Authors: Unknown
Shop owner Sam was one of the earliest occupants of NKSM. He was in his late twenties when he began his business selling posters and photographs. Originally, he carried photo books of Japanese pop stars because they were popular among the general public. But Sam quickly realized that there was an emerging market for Japanese pop culture and turned his poster shop into an “idol shop,” offering a wider range of items.
20
As an “unauthorized intermediary” (Nakano 2002) who mediated the flow of Japanese pop cultural products before transnational record companies and television stations began to formally explore the market, Sam was able to establish his business before there was much competition. Twenty years later, he owns three shops in Kaohsiung, two of them located in New Kujiang. Sam takes frequent trips to Tokyo and Osaka to obtain posters, pictures, concert merchandise, and products endorsed by Japanese pop stars. He sees his shops as places for the exchange of information and welcomes young customers to linger in the shops, watch DVDs, and chat with salesclerks. As they learn about new releases and the latest gossip, Sam also learns about new trends in what his youthful customers are looking for.

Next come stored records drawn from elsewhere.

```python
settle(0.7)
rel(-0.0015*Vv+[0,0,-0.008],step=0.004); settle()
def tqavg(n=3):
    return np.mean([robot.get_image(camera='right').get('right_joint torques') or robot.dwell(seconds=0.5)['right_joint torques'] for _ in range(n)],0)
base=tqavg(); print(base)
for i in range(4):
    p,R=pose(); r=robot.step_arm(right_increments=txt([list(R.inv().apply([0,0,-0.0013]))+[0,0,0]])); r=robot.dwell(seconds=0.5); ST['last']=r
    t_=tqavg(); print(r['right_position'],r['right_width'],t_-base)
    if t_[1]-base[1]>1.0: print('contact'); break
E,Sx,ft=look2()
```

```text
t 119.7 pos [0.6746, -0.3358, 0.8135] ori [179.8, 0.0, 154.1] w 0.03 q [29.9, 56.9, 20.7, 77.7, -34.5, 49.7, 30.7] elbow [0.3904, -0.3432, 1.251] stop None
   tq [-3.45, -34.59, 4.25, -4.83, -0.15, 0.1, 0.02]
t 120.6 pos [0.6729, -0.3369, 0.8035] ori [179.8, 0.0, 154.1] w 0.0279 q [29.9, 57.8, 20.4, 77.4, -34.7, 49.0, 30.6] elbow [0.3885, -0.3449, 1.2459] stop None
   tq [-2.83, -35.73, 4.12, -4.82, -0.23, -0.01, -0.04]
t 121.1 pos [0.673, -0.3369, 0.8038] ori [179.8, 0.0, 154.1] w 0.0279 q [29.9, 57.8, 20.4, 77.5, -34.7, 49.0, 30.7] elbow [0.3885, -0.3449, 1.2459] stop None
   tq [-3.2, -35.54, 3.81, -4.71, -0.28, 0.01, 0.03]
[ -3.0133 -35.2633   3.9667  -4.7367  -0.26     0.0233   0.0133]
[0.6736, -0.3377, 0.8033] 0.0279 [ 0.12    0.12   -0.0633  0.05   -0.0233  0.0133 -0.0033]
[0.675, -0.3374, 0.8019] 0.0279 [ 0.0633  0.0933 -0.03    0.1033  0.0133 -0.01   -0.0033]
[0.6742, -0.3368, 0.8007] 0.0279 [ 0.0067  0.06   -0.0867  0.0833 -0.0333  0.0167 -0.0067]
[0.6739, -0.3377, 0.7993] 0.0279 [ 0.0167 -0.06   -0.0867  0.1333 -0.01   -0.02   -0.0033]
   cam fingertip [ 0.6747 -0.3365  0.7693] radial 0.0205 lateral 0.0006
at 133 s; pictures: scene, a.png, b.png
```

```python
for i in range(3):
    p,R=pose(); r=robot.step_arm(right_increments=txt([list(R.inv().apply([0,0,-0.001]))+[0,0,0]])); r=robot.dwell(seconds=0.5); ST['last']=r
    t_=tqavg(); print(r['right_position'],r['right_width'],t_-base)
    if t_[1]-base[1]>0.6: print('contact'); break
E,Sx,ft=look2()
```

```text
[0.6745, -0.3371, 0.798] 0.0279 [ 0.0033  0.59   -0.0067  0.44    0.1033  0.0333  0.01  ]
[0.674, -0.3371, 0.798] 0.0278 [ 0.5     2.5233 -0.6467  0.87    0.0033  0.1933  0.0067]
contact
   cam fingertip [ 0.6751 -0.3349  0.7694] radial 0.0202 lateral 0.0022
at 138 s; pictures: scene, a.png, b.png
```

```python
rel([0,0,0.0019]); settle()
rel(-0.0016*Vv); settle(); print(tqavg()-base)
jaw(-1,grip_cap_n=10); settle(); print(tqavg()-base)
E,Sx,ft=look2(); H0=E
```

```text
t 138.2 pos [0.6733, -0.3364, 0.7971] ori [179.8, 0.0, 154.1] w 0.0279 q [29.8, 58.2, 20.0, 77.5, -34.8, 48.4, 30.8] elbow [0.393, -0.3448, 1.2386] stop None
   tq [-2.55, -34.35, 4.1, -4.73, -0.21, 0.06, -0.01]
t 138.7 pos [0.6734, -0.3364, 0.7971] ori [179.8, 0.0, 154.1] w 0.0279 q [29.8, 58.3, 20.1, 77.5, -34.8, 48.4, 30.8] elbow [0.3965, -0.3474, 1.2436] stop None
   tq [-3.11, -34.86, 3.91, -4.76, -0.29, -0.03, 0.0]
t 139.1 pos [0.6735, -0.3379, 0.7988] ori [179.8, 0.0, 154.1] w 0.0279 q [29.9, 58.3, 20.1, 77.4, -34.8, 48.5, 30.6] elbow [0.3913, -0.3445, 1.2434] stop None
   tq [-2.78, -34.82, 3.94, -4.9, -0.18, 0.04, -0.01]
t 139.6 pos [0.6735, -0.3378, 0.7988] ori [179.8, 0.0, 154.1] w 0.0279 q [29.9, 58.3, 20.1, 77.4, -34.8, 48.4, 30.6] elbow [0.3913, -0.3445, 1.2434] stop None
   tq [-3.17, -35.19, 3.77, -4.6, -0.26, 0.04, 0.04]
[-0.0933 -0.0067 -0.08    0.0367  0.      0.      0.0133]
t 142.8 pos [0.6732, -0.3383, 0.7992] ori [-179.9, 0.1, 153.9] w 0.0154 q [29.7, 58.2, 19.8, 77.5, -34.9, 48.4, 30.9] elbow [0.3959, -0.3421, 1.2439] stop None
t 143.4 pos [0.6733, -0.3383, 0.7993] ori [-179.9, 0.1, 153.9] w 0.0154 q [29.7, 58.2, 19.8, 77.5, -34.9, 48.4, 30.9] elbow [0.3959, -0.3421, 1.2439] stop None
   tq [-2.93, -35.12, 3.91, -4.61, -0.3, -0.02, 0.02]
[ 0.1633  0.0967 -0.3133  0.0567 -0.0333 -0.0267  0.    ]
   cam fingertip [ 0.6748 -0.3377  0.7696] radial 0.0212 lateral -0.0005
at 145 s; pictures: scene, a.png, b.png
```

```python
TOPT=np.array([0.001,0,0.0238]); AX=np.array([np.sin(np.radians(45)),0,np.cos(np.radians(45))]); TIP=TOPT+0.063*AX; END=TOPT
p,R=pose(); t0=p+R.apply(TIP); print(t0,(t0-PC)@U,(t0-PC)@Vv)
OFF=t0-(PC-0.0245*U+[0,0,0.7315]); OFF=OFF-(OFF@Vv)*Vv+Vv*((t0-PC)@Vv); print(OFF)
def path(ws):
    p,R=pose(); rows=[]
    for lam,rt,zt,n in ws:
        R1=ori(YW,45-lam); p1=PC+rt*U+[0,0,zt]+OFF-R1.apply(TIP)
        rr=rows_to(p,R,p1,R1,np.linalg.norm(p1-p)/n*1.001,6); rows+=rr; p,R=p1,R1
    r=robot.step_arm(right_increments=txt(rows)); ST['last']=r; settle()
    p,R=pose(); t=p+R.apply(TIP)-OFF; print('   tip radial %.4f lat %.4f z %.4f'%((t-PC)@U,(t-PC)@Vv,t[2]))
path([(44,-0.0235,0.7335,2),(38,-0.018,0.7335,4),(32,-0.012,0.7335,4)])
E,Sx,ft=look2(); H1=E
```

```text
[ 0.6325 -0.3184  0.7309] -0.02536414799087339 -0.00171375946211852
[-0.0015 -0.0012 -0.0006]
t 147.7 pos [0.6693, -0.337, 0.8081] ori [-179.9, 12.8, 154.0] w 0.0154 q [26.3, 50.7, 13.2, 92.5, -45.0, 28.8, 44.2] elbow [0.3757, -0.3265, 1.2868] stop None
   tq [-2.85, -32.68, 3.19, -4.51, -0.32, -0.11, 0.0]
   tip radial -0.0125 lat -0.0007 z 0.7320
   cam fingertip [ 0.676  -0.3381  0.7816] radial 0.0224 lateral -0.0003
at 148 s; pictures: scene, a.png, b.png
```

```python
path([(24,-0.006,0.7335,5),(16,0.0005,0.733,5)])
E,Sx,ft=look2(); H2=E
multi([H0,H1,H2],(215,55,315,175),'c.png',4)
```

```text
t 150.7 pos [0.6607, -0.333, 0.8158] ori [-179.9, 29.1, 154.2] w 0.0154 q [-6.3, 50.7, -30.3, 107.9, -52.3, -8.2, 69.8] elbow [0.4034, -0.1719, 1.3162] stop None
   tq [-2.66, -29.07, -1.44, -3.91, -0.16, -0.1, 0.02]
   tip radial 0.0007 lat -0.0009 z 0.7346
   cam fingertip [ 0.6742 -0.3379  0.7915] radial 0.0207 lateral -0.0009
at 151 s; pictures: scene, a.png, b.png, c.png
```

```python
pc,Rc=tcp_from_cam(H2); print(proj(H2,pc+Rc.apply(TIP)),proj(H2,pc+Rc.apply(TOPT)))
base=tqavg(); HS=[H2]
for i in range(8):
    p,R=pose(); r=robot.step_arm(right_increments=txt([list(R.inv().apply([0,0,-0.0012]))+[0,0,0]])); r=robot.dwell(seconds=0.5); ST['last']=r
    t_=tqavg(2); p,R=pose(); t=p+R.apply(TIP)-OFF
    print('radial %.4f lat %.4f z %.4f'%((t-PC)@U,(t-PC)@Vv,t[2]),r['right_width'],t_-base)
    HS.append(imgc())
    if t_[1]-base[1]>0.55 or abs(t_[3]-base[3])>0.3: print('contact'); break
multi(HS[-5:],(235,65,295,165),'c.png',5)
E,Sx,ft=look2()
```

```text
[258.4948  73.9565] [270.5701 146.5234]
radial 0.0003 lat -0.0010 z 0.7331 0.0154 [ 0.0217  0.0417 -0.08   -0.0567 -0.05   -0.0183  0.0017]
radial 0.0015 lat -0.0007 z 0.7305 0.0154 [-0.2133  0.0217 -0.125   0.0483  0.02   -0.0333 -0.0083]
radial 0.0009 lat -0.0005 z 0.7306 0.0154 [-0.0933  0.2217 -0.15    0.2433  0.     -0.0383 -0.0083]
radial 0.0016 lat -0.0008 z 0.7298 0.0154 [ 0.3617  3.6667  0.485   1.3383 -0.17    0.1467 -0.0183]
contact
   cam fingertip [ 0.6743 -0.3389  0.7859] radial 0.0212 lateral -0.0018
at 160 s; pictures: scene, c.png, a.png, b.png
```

While not a big fan of Japanese pop music, Sam nonetheless admires the “business brain” (
shengyi naodai
) of the Japanese. Japanese products, he argues, are of much better quality than Taiwanese ones. Taiwan is an imitator of Japanese fashion, and there is always a slight time lag between the
two.
This ordering of Taiwan and Japan at different temporalities reflects not only the colonial legacy in Taiwan that identifies Japan as the symbol of modernity and technological superiority (Cheng 2002; Iwabuchi 2002, 2004) but also the rise of Japan’s “soft power” in the global popular cultural market (Allison 2006, 2009; Befu and Guichard-Anguis 2001; Chua 2004). This temporal difference plays to Sam’s advantage. For as long as Japan is still ahead in fashion and popular culture, its products will be desired by Taiwanese consumers. As long as Sam can stay a step ahead of the others, keeping tabs on emerging stars, and obtaining products as soon as they are available, he will have business. For those who do not understand Japanese and cannot order merchandise directly from Japan, Sam’s shops and the regular shipments of magazines are the most convenient way to obtain merchandise and concert tickets unavailable in major record stores. However, no matter how frequently Sam travels to Tokyo, the arrival of new goods never seems fast enough now that the Internet has made it easy for fans to track the newest releases and the appearances of their idols in magazines and television shows. Surrounded by posters and concert merchandise (often priced higher than young fans can afford), his customers often find Sam’s shop insufficient to bridge the distance between them and the place where these items come from. Sam laments that he is at best an intermediary between Taiwan and Japan: “Surely we try to satisfy the customers and sell the timeliest items. But we have no control over what the Japanese [record companies] are going to release. What am I to do if their idol just won’t release a new single or go on a tour?” Constantly chasing after Japanese pop stars and products, Sam feels that his only chance in the market is to react to Japanese trends quickly. Yet, if the time lag were to be entirely eliminated, these foreign goods would cease to be different, and Sam’s shop would lose its allure for consumers.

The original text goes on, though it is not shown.